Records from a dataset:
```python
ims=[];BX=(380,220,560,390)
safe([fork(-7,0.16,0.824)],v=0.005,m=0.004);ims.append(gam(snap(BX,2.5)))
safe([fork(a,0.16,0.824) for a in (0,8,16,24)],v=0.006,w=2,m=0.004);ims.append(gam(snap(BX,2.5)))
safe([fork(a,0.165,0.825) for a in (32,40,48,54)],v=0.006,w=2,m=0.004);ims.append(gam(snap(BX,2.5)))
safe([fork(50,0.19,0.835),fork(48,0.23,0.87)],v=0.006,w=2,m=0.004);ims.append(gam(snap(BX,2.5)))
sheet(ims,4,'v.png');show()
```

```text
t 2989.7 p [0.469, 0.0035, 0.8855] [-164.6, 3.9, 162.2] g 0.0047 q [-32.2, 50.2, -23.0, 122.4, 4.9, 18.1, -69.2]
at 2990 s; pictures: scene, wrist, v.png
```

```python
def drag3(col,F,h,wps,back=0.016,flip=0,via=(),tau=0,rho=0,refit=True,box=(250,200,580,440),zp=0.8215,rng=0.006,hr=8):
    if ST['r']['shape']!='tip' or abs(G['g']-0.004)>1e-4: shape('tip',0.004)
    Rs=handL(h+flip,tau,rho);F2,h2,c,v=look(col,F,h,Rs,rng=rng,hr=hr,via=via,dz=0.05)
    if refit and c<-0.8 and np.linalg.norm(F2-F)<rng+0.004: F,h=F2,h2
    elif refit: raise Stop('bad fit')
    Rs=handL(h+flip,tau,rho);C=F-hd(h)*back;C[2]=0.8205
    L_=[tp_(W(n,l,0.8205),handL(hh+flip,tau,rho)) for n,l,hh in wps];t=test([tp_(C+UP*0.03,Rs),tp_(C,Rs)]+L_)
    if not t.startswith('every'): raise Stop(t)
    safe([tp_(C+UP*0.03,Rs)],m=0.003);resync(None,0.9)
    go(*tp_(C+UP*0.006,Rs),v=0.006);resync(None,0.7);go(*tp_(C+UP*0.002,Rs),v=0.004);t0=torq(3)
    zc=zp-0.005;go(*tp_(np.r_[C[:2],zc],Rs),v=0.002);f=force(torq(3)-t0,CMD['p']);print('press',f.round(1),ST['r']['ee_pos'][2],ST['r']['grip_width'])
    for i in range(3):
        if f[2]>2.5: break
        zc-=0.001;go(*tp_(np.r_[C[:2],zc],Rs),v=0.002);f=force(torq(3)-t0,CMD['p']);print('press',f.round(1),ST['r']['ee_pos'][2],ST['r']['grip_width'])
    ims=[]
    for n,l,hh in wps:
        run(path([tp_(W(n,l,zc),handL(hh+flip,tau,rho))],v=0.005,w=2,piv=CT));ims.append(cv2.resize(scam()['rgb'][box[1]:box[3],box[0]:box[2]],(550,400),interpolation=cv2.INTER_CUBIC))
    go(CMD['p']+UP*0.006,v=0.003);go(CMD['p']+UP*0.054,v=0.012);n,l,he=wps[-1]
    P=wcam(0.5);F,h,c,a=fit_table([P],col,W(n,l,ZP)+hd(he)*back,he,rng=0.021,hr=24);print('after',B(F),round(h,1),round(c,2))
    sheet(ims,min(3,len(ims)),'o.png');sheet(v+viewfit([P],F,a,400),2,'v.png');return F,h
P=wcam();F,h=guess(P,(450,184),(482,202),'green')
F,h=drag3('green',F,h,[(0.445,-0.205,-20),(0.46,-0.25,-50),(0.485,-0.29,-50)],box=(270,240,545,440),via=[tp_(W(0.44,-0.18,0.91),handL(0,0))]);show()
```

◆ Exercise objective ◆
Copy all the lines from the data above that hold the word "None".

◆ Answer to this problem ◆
    safe([tp_(C+UP*0.03,Rs)],m=0.003);resync(None,0.9)
    go(*tp_(C+UP*0.006,Rs),v=0.006);resync(None,0.7);go(*tp_(C+UP*0.002,Rs),v=0.004);t0=torq(3)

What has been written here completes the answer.